To do this while preserving the type of your mapping (assuming that it is a dict or a dict subclass):

def inverse_mapping(f):
    return f.__class__(map(reversed, f.items()))

Answer 5

Try this:

inv_map = dict(zip(my_map.values(), my_map.keys()))

(Note that the Python docs on dictionary views explicitly guarantee that .keys() and .values() have their elements in the same order, which allows the approach above to work.)

Alternatively:

inv_map = dict((my_map[k], k) for k in my_map)

or using python 3.0's dict comprehensions

inv_map = {my_map[k] : k for k in my_map}

Answer 6

Another, more functional, way:

my_map = { 'a': 1, 'b':2 }
dict(map(reversed, my_map.items()))

Answer 7

We can also reverse a dictionary with duplicate keys using defaultdict:

from collections import Counter, defaultdict

def invert_dict(d):
    d_inv = defaultdict(list)
    for k, v in d.items():
        d_inv[v].append(k)
    return d_inv

text = 'aaa bbb ccc ddd aaa bbb ccc aaa' 
c = Counter(text.split()) # Counter({'aaa': 3, 'bbb': 2, 'ccc': 2, 'ddd': 1})
dict(invert_dict(c)) # {1: ['ddd'], 2: ['bbb', 'ccc'], 3: ['aaa']}  

See here:

This technique is simpler and faster than an equivalent technique using dict.setdefault().

Answer 8

This expands upon the answer by Robert, applying to when the values in the dict aren't unique.

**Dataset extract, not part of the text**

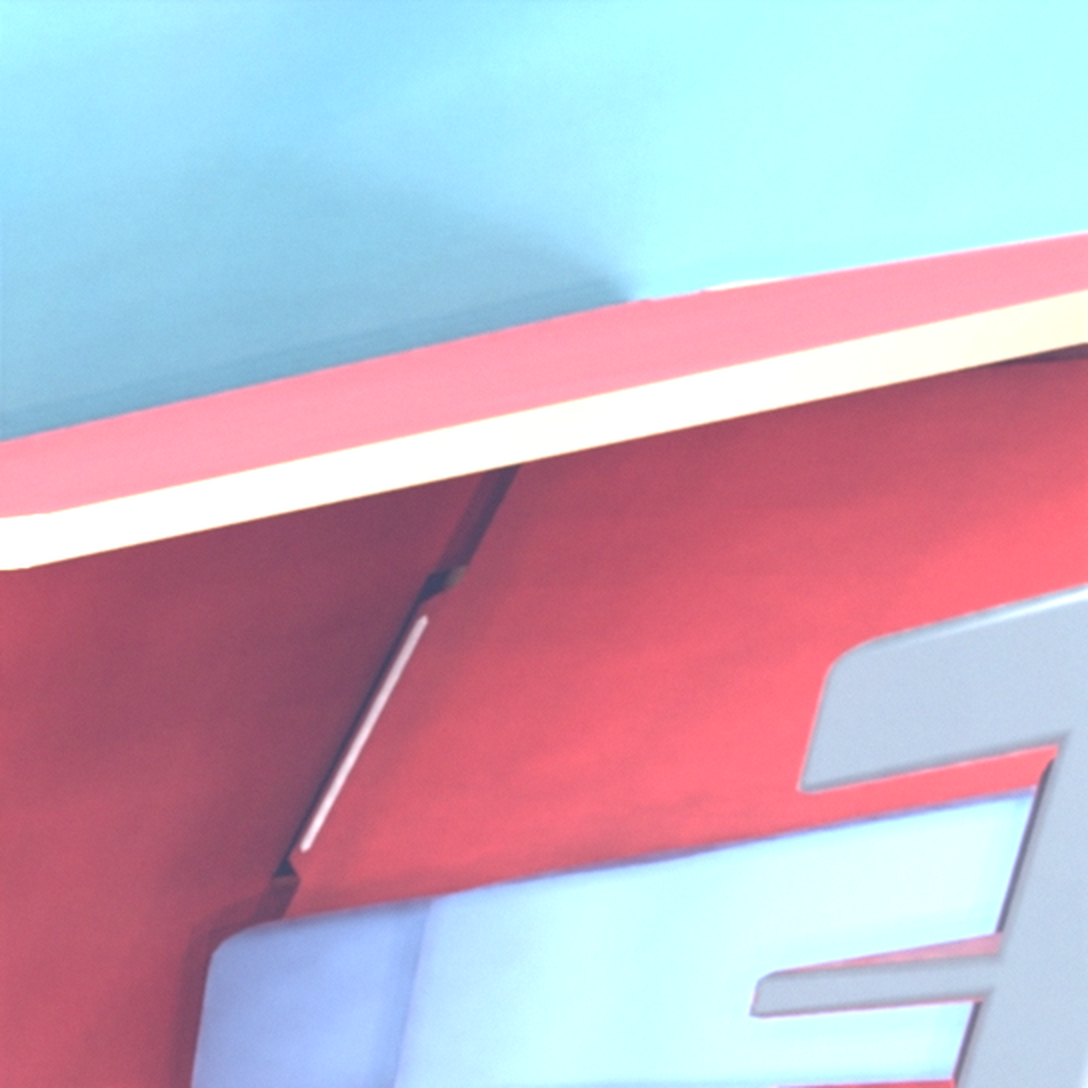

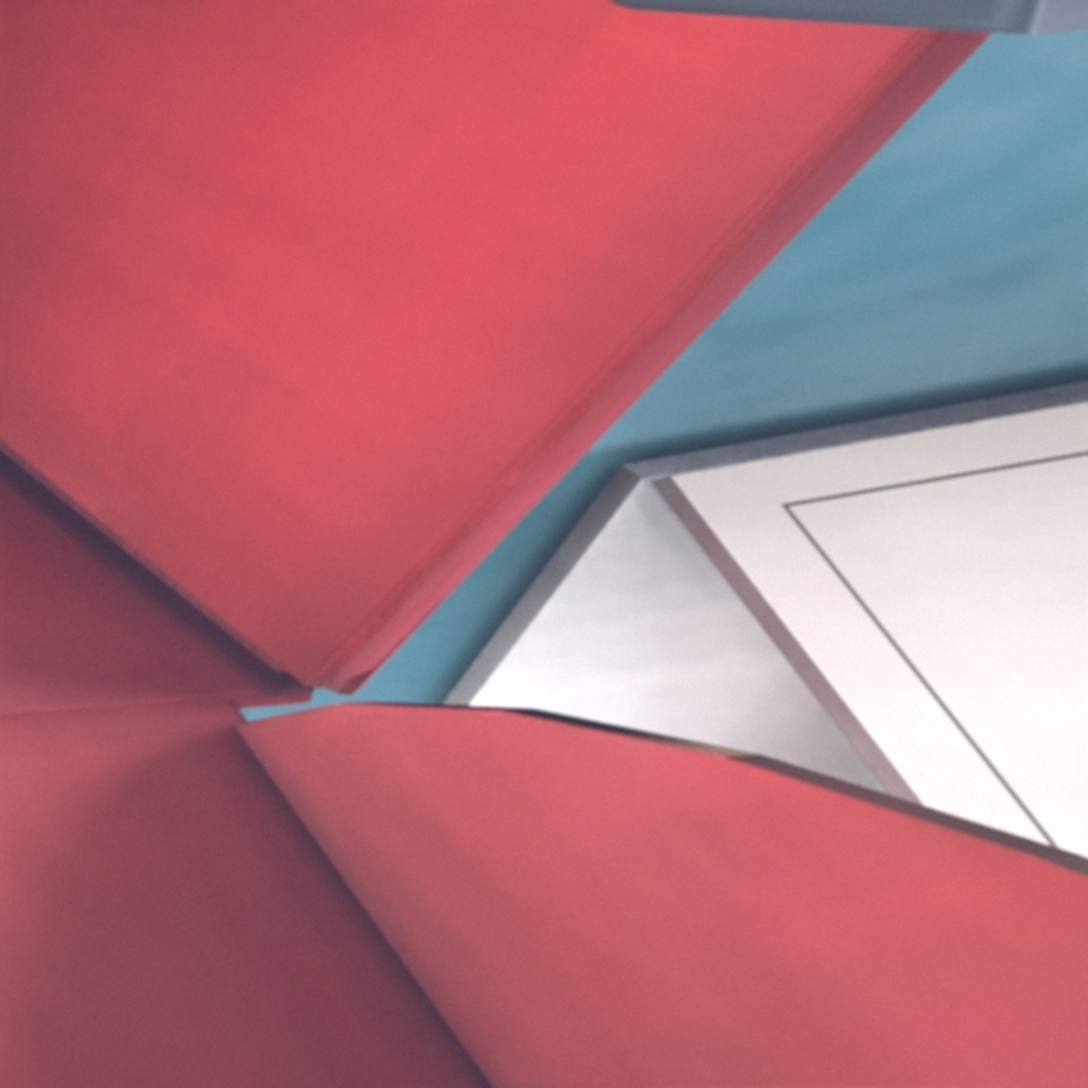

class ReversibleDict(dict):
    # Ref: https://stackoverflow.com/a/13057382/
    def reversed(self):
        """
        Return a reversed dict, with common values in the original dict
        grouped into a list in the returned dict.

        Example:
        >>> d = ReversibleDict({'a': 3, 'c': 2, 'b': 2, 'e': 3, 'd': 1, 'f': 2})
        >>> d.reversed()
        {1: ['d'], 2: ['c', 'b', 'f'], 3: ['a', 'e']}
        """
        
        revdict = {}
        for k, v in self.items():
            revdict.setdefault(v, []).append(k)
        return revdict

The implementation is limited in that you cannot use reversed twice and get the original back. It is not symmetric as such. It is tested with Python 2.6. Here is a use case of how I am using to print the resultant dict.

If you'd rather use a set than a list, and there could exist unordered applications for which this makes sense, instead of setdefault(v, []).append(k), use setdefault(v, set()).add(k).

Answer 9

A case where the dictionary values is a set. Like:

some_dict = {"1":{"a","b","c"},
        "2":{"d","e","f"},
        "3":{"g","h","i"}}

The inverse would like:

some_dict = {vi: k  for k, v in some_dict.items() for vi in v}

The output is like this:

{'c': '1',
 'b': '1',
 'a': '1',
 'f': '2',
 'd': '2',
 'e': '2',
 'g': '3',
 'h': '3',
 'i': '3'}

Answer 10

Combination of list and dictionary comprehension. Can handle duplicate keys

{v:[i for i in d.keys() if d[i] == v ] for k,v in d.items()}

Answer 11

For instance, you have the following dictionary:

my_dict = {'a': 'fire', 'b': 'ice', 'c': 'fire', 'd': 'water'}

And you wanna get it in such an inverted form:

inverted_dict = {'fire': ['a', 'c'], 'ice': ['b'], 'water': ['d']}

First Solution. For inverting key-value pairs in your dictionary use a for-loop approach:

# Use this code to invert dictionaries that have non-unique values

inverted_dict = dict()
for key, value in my_dict.items():
    inverted_dict.setdefault(value, list()).append(key)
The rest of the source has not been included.